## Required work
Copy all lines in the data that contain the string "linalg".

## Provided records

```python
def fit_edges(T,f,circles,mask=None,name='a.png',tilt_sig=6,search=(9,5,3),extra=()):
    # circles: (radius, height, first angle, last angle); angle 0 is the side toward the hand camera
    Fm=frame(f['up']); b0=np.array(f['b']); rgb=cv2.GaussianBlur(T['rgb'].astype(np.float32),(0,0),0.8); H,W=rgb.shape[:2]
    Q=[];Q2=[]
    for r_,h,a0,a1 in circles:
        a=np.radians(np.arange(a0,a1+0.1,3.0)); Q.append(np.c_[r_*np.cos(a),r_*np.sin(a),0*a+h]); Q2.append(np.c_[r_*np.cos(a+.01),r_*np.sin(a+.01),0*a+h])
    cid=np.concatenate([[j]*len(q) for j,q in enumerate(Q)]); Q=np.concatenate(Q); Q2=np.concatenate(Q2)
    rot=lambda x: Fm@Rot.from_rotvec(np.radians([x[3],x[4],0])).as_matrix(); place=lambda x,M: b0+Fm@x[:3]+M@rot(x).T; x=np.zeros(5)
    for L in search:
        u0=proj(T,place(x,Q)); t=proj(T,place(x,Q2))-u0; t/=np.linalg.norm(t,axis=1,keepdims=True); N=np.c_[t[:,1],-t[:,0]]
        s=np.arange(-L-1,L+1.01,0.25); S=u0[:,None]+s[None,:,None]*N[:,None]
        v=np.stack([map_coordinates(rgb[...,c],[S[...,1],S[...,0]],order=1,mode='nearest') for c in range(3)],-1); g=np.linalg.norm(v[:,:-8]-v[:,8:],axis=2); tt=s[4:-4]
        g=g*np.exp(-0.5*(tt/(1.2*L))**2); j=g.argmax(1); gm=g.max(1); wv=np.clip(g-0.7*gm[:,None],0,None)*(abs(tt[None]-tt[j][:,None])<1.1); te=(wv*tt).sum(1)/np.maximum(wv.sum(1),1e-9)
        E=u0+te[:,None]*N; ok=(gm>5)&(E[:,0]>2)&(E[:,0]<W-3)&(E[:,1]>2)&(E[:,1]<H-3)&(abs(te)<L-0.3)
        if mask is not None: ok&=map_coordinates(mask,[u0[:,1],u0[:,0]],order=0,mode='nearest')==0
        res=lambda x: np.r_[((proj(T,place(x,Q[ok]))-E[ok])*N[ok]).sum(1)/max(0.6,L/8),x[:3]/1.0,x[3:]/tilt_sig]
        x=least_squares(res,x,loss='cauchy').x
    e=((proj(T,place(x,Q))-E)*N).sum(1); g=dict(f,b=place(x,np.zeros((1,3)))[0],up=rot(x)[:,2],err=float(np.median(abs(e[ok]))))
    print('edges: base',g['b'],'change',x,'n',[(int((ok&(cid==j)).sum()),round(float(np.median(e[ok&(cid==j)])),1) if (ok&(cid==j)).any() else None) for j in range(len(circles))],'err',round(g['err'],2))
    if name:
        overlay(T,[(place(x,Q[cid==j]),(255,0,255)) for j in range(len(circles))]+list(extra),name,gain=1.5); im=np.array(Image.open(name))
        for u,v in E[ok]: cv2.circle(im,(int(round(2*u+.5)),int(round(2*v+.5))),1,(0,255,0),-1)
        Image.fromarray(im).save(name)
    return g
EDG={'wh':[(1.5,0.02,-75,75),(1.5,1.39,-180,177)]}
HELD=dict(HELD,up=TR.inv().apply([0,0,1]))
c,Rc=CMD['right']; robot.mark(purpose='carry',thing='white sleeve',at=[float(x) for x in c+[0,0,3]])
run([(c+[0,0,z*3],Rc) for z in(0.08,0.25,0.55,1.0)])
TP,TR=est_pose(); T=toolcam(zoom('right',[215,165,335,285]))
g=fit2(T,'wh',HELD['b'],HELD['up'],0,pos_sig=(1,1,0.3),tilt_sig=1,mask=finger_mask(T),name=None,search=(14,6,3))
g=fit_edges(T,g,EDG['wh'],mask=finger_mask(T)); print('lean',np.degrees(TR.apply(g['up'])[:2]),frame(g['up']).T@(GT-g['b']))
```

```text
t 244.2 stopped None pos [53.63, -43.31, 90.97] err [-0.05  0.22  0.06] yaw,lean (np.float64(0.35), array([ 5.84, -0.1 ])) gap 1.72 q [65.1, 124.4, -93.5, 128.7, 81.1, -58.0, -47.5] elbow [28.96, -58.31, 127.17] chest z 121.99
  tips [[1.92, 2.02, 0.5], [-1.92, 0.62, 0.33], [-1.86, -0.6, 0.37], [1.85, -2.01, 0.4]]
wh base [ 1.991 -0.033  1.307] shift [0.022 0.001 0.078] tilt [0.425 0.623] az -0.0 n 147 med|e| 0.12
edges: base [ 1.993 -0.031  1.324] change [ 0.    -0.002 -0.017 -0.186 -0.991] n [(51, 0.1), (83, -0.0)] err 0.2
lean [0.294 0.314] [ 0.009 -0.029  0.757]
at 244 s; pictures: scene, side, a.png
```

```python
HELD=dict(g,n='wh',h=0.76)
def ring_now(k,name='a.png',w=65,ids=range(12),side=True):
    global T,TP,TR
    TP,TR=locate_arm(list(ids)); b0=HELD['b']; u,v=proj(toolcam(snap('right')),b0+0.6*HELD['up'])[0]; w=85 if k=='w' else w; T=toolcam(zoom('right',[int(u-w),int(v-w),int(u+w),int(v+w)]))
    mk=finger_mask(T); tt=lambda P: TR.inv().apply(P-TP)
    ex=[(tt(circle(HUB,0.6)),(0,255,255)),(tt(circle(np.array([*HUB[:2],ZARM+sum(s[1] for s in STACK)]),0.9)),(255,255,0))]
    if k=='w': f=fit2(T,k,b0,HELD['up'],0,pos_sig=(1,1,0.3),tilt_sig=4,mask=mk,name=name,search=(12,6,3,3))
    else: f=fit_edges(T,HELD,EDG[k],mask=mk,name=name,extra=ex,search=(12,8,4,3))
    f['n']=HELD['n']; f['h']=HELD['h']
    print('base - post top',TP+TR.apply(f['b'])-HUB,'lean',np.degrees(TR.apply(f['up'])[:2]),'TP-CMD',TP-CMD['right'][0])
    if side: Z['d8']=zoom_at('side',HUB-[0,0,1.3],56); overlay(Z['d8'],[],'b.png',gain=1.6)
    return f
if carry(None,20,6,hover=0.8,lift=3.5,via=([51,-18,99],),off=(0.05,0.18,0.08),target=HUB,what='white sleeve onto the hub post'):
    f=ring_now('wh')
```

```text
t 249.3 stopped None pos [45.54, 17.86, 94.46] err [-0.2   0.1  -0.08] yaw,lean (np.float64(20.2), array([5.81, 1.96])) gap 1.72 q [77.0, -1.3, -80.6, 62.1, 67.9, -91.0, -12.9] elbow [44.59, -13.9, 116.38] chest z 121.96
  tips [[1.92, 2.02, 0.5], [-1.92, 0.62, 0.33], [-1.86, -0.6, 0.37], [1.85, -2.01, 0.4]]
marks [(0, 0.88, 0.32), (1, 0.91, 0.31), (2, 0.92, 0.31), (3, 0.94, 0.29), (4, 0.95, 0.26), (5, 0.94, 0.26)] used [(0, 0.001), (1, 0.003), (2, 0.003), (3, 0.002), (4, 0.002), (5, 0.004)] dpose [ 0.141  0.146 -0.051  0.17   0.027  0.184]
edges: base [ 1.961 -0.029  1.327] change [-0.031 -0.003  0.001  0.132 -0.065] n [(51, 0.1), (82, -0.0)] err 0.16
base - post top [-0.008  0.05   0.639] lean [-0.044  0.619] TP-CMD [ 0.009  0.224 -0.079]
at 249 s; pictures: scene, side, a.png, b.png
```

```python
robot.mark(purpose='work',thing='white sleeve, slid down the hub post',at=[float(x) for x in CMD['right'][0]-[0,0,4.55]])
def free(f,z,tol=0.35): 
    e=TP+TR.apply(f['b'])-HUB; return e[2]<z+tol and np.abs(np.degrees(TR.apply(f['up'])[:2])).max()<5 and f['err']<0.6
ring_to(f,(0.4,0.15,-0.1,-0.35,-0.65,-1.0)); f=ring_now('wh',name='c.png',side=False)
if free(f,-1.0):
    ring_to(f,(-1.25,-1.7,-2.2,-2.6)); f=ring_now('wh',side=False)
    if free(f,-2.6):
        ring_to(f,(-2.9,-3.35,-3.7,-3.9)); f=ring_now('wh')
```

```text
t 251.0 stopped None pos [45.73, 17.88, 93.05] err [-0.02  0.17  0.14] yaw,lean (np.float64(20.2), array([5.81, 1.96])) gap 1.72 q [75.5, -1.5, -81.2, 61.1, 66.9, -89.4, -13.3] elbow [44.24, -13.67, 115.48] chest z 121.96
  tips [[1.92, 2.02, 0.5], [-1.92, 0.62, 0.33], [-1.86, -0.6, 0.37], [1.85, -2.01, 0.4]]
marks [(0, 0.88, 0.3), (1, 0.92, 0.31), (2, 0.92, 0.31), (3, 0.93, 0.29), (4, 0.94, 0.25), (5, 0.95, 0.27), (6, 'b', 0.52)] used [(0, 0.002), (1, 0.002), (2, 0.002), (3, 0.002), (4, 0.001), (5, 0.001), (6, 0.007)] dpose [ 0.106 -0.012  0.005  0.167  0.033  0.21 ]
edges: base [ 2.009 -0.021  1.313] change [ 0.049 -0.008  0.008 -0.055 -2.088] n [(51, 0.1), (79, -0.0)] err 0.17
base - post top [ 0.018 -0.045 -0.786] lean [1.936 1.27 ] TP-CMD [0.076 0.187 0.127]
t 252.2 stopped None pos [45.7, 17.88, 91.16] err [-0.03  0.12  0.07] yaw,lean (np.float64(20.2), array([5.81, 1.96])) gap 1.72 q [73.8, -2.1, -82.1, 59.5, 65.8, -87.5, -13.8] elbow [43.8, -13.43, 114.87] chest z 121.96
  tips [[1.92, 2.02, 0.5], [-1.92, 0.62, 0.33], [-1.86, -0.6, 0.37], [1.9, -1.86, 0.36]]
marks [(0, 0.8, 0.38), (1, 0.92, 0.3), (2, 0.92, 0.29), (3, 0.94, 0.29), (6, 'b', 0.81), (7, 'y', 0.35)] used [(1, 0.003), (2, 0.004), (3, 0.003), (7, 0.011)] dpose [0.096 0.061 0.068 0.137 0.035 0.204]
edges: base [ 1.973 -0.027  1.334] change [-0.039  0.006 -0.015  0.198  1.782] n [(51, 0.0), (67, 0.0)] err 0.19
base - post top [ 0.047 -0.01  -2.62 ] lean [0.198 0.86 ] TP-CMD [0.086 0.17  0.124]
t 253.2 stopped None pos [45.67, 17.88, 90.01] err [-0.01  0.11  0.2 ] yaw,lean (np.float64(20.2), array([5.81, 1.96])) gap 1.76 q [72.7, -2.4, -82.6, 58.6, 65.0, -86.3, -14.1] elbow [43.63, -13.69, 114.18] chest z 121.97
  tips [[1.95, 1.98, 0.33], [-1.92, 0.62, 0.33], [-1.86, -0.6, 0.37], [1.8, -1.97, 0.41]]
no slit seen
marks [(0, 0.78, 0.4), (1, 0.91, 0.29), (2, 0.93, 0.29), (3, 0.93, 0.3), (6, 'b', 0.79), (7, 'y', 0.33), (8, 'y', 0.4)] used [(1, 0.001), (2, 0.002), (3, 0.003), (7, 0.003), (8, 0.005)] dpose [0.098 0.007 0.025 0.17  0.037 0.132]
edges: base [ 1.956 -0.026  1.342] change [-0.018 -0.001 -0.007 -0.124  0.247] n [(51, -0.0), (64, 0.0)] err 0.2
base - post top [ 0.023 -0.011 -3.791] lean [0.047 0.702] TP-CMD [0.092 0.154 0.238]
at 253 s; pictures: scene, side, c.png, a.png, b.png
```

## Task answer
        u0=proj(T,place(x,Q)); t=proj(T,place(x,Q2))-u0; t/=np.linalg.norm(t,axis=1,keepdims=True); N=np.c_[t[:,1],-t[:,0]]
        v=np.stack([map_coordinates(rgb[...,c],[S[...,1],S[...,0]],order=1,mode='nearest') for c in range(3)],-1); g=np.linalg.norm(v[:,:-8]-v[:,8:],axis=2); tt=s[4:-4]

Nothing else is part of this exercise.